Petitioner: James Kirkland Batson

Respondent: State of Kentucky

Petitioner's Claim: That by striking African Americans from his jury, the prosecutor violated his constitutional rights.

Chief Lawyer for Petitioner: J. David Niehaus

Chief Lawyer for Respondent: Rickie L. Pearson, Assistant Attorney General of Kentucky

Justices for the Court: Harry A. Blackmun, William J. Brennan, Jr., Thurgood Marshall, Sandra Day O'Connor, Lewis F. Powell, Jr., John Paul Stevens, Byron R. White

Justices Dissenting: Warren E. Burger, William H. Rehnquist

Date of Decision: April 30, 1986

Decision: The Supreme Court sent Batson's case back to the trial court to determine whether the prosecutor had race-neutral reasons for striking African Americans from the jury.

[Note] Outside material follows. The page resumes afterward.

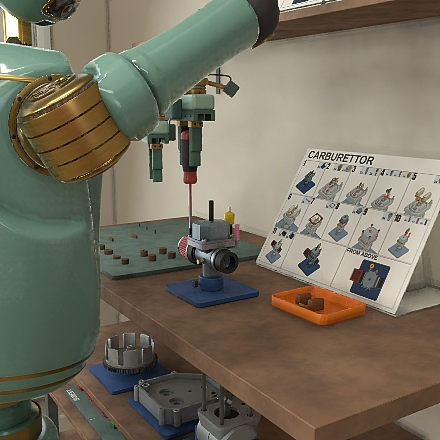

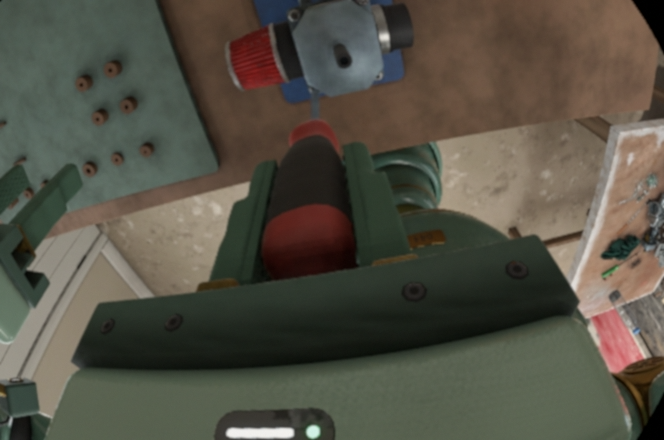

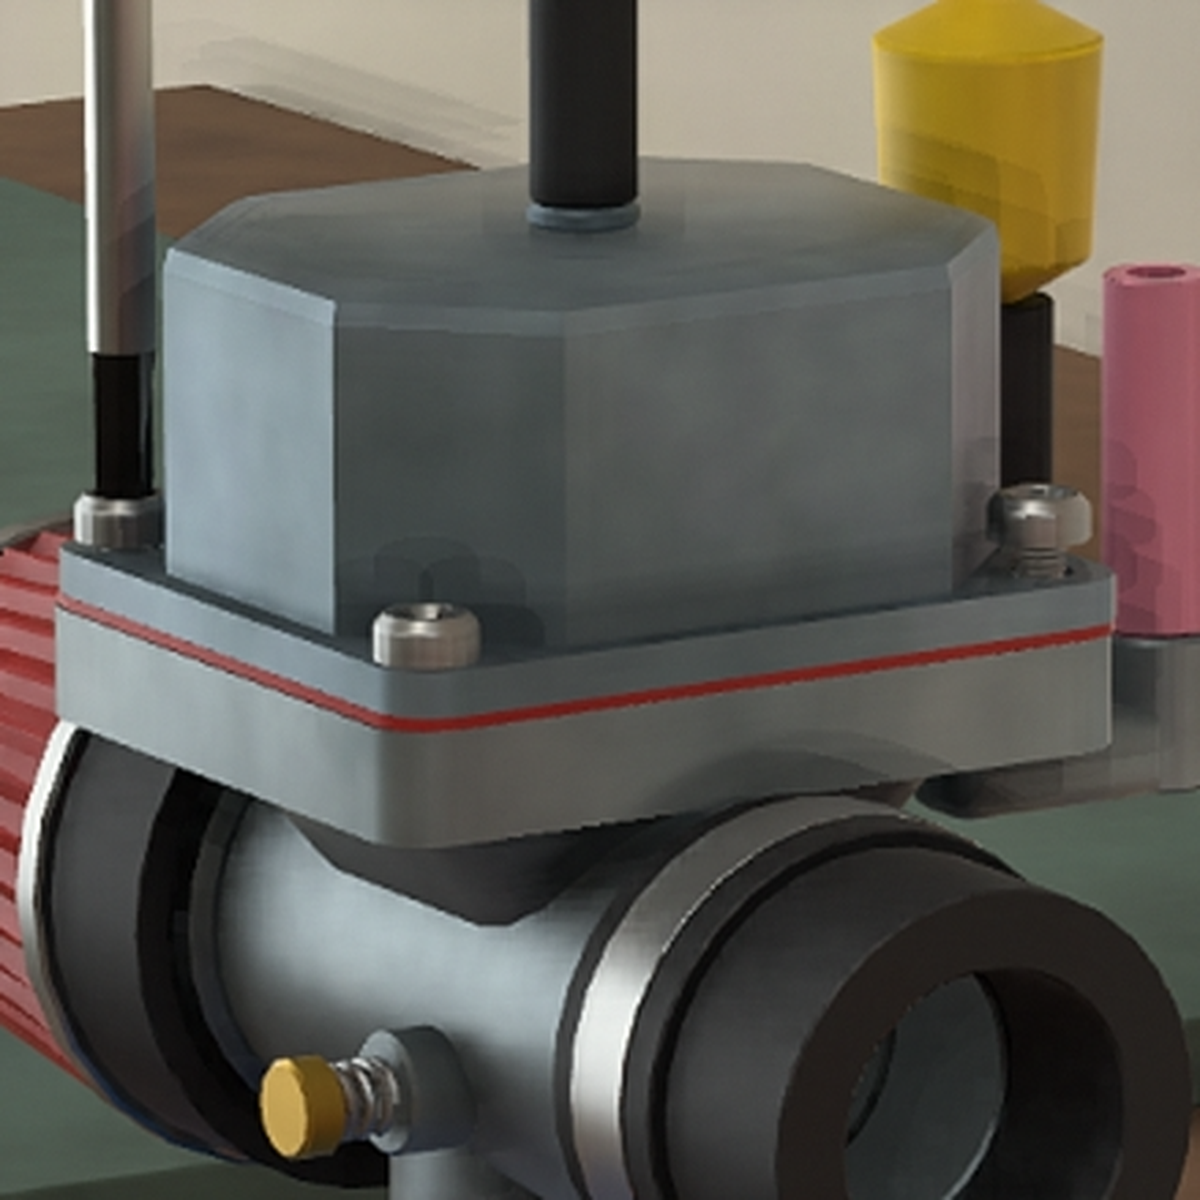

Significance: With Batson, the Supreme Court said striking jurors because of their race violates the Equal Protection Clause of the Fourteenth Amendment.

The Sixth Amendment of the U.S. Constitution gives every American the right to be tried by an impartial jury when accused of a crime. An impartial jury is one that is fair, neutral, and open-minded. The use of impartial juries allow defendants to be judged fairly by their peers from the community.

Selecting a jury for a case is a two-stage process. In the first stage, the court creates a large pool of people from the community to serve as jurors. This pool is called a venire. In the second stage, the court and lawyers select twelve people from the venire to be the jury for a specific case. During this stage the lawyers for both parties get to make jury challenges. A jury challenge allows the parties to exclude specific people from the jury.

There are two kinds of jury challenges. A challenge "for cause" happens when a party has a good reason to believe a potential juror might not be able to decide a case fairly. For example, if a potential juror is the defendant's brother, the prosecutor can use a for cause challenge to prevent the brother from serving on the jury. There is no limit to the number of for cause challenges a party can make during jury selection.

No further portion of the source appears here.